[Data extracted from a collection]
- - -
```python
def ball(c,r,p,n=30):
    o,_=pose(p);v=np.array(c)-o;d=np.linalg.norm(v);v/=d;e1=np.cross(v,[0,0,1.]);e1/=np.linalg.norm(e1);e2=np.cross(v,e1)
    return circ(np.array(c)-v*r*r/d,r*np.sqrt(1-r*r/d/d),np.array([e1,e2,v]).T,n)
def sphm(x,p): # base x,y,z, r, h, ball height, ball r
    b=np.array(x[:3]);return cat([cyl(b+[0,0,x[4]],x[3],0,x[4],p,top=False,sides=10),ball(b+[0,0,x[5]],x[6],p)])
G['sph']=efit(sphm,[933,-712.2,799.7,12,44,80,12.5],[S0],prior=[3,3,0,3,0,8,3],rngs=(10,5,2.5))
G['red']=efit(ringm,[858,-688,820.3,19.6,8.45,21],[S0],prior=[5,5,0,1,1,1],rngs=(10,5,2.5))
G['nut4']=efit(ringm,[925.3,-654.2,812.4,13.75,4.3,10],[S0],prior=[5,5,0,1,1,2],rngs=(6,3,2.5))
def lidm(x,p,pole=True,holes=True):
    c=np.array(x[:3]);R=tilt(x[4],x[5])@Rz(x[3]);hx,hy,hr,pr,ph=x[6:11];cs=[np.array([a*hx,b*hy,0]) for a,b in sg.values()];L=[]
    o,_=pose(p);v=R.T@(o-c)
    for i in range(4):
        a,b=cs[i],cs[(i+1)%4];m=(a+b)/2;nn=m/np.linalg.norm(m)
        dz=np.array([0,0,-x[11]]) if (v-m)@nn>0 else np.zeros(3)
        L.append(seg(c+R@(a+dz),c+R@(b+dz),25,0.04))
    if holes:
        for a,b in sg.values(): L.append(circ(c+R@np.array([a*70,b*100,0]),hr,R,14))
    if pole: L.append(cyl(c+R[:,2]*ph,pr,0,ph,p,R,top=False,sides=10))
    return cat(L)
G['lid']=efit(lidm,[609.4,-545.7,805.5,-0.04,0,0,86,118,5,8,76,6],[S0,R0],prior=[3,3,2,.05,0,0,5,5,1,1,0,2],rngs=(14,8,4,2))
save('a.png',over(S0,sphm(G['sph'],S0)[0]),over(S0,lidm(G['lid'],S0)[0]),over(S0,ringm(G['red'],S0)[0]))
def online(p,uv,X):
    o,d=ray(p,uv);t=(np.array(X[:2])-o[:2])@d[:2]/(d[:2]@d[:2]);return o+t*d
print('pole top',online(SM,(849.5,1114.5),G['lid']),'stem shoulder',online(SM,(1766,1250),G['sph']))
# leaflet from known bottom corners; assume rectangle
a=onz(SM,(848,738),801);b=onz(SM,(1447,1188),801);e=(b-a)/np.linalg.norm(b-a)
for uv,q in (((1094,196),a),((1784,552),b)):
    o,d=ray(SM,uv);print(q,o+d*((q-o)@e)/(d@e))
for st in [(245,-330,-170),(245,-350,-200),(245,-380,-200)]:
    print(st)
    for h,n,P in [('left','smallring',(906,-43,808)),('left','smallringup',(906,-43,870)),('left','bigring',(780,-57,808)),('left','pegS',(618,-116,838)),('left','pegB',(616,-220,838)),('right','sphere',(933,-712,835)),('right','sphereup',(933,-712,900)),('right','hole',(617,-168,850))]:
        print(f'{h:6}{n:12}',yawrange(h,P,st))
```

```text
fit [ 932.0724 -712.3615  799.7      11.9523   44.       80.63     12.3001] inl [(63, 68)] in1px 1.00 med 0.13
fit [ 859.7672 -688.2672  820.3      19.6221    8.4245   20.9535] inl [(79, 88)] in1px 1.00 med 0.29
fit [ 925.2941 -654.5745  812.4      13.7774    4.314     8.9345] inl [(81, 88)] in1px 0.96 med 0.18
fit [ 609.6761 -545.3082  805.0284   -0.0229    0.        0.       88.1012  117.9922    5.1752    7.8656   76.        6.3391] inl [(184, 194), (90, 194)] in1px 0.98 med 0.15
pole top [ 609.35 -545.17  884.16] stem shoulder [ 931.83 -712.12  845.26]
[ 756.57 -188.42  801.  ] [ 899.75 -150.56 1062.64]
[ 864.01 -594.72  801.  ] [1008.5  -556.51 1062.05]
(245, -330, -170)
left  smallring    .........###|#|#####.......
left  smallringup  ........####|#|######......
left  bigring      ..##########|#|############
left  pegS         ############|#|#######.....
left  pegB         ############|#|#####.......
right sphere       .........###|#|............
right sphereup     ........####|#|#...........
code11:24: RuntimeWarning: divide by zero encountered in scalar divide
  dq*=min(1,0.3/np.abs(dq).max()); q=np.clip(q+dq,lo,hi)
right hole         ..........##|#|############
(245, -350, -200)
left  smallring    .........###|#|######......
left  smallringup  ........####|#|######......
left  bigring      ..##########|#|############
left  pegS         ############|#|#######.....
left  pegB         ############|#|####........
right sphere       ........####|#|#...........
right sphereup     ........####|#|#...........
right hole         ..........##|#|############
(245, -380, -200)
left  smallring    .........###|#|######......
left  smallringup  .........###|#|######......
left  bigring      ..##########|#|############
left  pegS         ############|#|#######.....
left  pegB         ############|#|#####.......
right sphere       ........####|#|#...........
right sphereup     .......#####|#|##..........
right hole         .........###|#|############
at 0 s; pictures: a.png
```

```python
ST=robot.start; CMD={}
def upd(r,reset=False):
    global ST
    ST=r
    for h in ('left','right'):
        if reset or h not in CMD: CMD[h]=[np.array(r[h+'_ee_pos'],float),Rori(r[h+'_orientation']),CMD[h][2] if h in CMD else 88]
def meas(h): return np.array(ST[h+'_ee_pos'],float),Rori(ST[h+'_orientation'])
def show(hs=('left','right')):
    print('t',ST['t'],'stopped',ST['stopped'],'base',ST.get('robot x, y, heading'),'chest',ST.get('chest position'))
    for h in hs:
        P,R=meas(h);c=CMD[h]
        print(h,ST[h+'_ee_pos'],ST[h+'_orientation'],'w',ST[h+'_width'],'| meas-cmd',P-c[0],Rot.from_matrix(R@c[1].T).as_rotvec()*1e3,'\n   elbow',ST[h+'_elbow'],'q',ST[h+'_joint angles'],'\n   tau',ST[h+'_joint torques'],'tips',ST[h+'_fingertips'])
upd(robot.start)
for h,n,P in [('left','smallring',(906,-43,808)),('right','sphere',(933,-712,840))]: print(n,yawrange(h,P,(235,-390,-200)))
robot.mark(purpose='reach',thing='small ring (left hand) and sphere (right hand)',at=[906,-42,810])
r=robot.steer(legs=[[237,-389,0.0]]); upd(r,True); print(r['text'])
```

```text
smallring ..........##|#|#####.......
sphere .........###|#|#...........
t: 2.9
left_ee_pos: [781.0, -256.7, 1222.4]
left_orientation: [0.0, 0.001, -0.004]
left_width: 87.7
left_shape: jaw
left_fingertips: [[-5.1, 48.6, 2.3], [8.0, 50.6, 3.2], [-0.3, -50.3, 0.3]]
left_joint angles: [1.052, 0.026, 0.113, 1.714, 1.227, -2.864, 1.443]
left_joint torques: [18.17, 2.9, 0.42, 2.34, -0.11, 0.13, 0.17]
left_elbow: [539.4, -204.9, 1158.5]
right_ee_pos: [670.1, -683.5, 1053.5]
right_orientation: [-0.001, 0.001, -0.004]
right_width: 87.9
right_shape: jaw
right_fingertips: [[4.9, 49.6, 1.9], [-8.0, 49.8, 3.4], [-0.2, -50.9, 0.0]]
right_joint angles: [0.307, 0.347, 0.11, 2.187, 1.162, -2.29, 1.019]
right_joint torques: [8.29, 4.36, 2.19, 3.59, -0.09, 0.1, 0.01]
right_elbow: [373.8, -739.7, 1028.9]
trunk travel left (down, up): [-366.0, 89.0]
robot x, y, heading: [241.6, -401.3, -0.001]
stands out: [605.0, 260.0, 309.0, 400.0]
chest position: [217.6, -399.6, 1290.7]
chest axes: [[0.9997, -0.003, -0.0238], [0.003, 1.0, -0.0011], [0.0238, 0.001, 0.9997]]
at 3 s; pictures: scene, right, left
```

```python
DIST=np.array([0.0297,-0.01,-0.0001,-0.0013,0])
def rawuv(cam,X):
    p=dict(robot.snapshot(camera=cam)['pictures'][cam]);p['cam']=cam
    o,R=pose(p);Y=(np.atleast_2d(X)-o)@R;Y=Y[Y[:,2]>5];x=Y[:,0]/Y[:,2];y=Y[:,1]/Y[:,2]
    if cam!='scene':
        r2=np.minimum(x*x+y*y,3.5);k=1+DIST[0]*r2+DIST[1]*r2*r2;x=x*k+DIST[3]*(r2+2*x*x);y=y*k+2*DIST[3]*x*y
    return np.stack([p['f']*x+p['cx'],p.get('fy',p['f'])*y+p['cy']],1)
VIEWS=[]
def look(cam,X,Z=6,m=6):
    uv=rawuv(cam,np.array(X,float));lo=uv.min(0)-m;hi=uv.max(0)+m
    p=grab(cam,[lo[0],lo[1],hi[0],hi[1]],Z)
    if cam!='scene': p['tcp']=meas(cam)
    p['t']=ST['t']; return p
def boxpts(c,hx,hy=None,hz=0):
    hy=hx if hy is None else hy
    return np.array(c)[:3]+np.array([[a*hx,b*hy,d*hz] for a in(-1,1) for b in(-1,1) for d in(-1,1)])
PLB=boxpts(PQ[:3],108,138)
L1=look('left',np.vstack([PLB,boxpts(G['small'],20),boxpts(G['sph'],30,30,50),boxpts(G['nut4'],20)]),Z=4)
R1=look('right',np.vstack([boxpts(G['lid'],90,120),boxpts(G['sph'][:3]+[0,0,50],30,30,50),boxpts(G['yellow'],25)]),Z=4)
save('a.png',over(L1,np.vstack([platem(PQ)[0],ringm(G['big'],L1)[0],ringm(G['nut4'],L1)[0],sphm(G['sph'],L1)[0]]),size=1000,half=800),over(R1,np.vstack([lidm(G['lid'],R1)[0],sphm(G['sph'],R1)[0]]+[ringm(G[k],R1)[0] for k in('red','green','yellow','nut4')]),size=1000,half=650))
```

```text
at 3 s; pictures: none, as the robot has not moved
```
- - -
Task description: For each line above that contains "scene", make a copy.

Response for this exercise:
at 3 s; pictures: scene, right, left
    if cam!='scene':
    if cam!='scene': p['tcp']=meas(cam)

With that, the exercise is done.